19 Ağustos 2014 Salı



Çakma Grinin Elli Tonu

 İş bulmuştum ya hani ben asansörde de patronumla kırıştırmıştım. Oraya geri gittim, malum çalışmak lazım, faturalar birikti. Beni görünce bir telaş sardı Tarkan beyi, anlayamadım. Oysa onu fazlasıyla Grinin Elli Tonunun Chiristian'ı gibi düşünmüştüm. Hatta odasının gizli bir bölmesinde acı malzemeleri saklıyordur demiştim içimden. Etrafında pervane olan salak kızlar da bu düşüncemi onaylarmış gibi davranmaya devam etmekteydiler.
" Sizi daha önce bekliyorduk." Dedi, hem utangaç hem korkmuş halde. Başını önünden kaldırmadan.
" Tatile gittim, önceden ayarlanmış bir plandı, erteleyemedim. Ne zaman başlayabilirim?" Bu soruyla beni işe almamak gibi bir şansın yok Tarkan efendi, o kadar mazimiz var asansörde demek istedim. O da sesimdeki tehditkar tonu duydu, aldı, anladı.
" Aslında yerinize birini aldık ama hala sizinle çalışmak istiyoruz." Korktum ama boyun da eğmedim diyor kendince, sevsinler.
" Yarın, gelin başlayın. Saat sekiz de ofiste olursanız seviniriz."
" Asansör biraz yavaş çıkıyor ama en geç sekizi iki geçe olurum. Teşekkürler Tarkan Bey."
Yüzüme öyle bir baktı ki, bu bakışı görmek için bu cümleyi kurmaya değerdi. Unutmadım unutturmam. Benim için sıradan bir kaçamaktı ama bana patron da olsa kimse patronluk taslayamaz, o kadar.

17 Ağustos 2014 Pazar

Tavşanlar Gibi...

 Ali Kemal'le sarılmış uyuyoruz. Daha doğrusu o bana arkamdan sarılmış uyuyor. Tanıdık bir ses dipten dipten konuşmaya başlıyor.
" Kaç yaşında bu oğlan?" içimdeki ses uyumamış. Ne zamandır da konuşmuyordu, dili şişmiştir.
" Bilmem sormadım, iyi sevişiyor ama."
" Küçük bu senden." Haspam sanki benimle aynı yaşta değil.
" Küçük olsun daha iyi hem ben öyle severim bilmiyorsun sanki."
" Hemen yattın çocukla, bir kaç gün dayanamadın."
" Gamzesi vardı ne yapayım."
" Gamze kim? Grup mu yaptınız yoksa?"
Gülüyorum, bu iç sesim neyse kesinlikle benden bağımsız bir organizma ya da ben full deliyim. Gülüşüme Ali Kemal uyanıyor.
" Ne oldu?"
" Hiç, aklıma bir şey geldi."
" Bana da söyle ben de güleyim."
" Unuttum bile boş ver."
" Yalancı tavşan." Gülüyor ve yine gözleri çekikleşip yanağındaki çukur meydana çıkıyor. Dilimi yanağındaki çukura sokuyorum, o gece bir kaç kez yaptığım gibi. İçimdeki cadı konuşuyor.
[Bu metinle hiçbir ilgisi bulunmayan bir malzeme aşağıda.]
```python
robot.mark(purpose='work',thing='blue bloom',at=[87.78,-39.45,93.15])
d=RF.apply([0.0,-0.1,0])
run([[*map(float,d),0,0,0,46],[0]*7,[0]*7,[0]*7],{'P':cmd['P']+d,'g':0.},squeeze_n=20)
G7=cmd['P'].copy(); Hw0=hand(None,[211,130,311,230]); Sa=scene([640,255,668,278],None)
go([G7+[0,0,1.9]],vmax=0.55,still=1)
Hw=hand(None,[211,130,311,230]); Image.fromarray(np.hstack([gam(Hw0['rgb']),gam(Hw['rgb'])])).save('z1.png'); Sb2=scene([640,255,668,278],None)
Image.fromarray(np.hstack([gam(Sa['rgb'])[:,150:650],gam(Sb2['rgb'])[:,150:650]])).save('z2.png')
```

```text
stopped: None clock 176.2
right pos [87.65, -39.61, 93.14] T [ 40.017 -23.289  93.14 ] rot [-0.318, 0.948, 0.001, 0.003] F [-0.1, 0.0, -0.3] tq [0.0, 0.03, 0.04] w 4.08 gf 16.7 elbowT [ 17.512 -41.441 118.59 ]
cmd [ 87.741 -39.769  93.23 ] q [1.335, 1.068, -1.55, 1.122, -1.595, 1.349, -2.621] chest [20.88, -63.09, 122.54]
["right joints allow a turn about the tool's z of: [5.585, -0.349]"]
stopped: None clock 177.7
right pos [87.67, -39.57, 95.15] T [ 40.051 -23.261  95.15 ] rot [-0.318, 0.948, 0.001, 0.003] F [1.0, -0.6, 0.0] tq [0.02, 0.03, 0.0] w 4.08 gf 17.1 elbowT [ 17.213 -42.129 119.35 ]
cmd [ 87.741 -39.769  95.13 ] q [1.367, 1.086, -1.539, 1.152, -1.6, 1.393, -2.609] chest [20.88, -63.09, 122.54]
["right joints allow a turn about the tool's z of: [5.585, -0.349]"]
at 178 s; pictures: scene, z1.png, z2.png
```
" Aşık olayım deme elin bebesine."
" Yok artık."
" Kaç yaşında bu? Yanına al bak büyüt bari."
" O kadar da değil ya."
" Bir tur daha atalım mı minik tavşan?" Diyor Ali Kemal, gülen sevimli yüzüyle.
" Bu hatun sana tur bindirir sen merak etme bebecik. Tavşanlar gibi çiftleşir durursunuz." Diyor içimdeki cadı. Ben yine gülüyorum.
" Neye gülüyorsun ya?"
" Sus artık ne olur." Diyorum sesli. Tabii kast ettiğim içimdeki cadı ama Ali Kemal, kendisine diyorum sanıyor ya da deli olduğumu anlıyor bilemiyorum. Biz bir tur daha atıyoruz...



İlk Buluşmada Sevişmek Ya Da Sevişmemek

 Randevuyu ayarladı şaka maka arkadaşım, evimin yakınındaki kafe de buluşucaz. Yağmur da yağıyor şakır şakır, mırın kırın ediyorum telefonda.
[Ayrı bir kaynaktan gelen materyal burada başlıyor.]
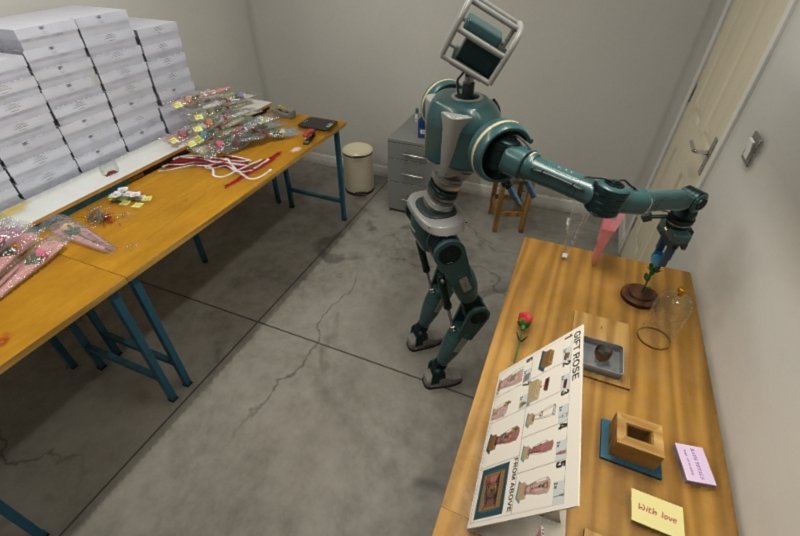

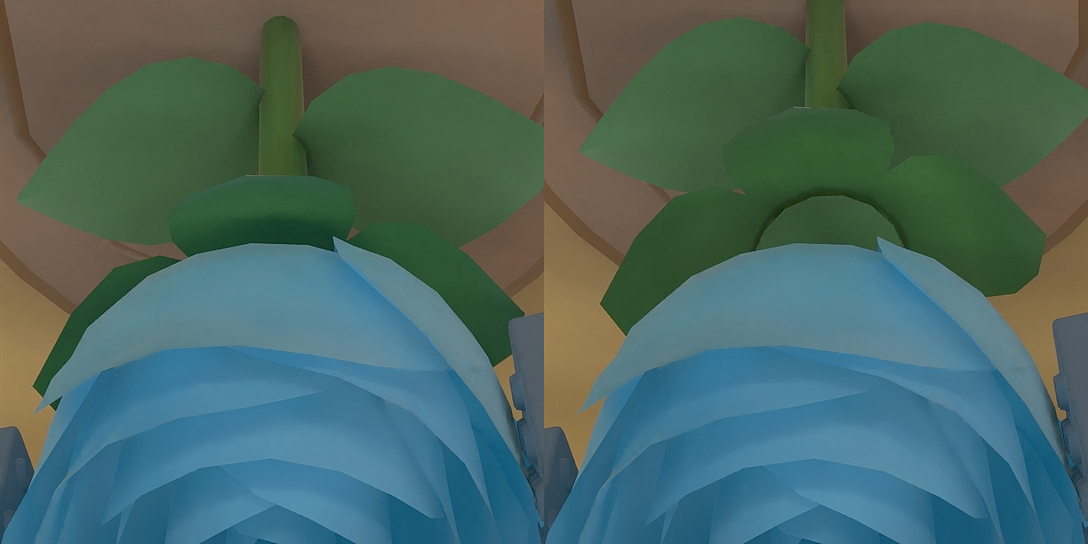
" İş çıkışı gelecek çocuk sakın ekme ve ilk buluşmada sevişme!"
" Ne sevişmesi ya, ben buluşmayı zor kabul ettim. Bir kahve içer dehlerim, hiç havamda değilim."

Buluşma saatinde, kafedeyim. Nasıl tanıycam ben bu çocuğu? Telefonumu vermiş arkadaşım, gelince arayacakmış. Kapıdan her girene acaba bu mu diye mal mal bakıyorum. Onlar da bana neden bu hatun bize bakıyor diye mal mal bakıyor. Bir mallıktır gidiyor.
Arkadaşımın sakın ilk buluşmada sevişme demesi geliyor aklıma. Bir şehir efsanesidir, ilk buluşmada sevişirsen adam sana bağlanmaz, aşık olmaz ve ilişkiyi ciddiye almaz. Bence doğru değil, ilk buluşmada yattığım ve süren çok ilişkim oldu. Hemen biten ve bir daha görmeye dayanamadığım ilişkilerim de oldu. Hangisi doğru? Bu teori işliyor mu işlemiyor mu? Amaan neyse Ali kemal'le yatmaya niyetim yok zaten isme bak yaa.
Ve geliyor, telefonumu kafeye girmeden çaldırıyor, ben açtığımda ise tepemde dikiliyor. Atletik vücutlu, gözlüklü, genç ( Evet benden genç) güler yüzlü, kesinlikle sarışın olmayan bir adam. Ali Kemal, hoş bir adam ama sevgili olmak şöyle dursun bir daha buluşmayı düşünmüyorum. Havadan sudan, ordan burdan konuşuyoruz kahve içimi boyunca. Ben de yağmur daha hızlanmadan, gerçi daha ne kadar hızlanacaksa bir an önce eve dönmek istiyorum. Ve olmaması gereken bir şey oluyor. Ali Kemal gülüyor. Gülünce de yanağında içine düşüp kaybolmak istediğim bir çukur oluşuyor. İşte ben buna dayanamam. Güzel gülen, gülünce gözleri çekikleşen, bir de üzerine gamzesi beliren erkeğe...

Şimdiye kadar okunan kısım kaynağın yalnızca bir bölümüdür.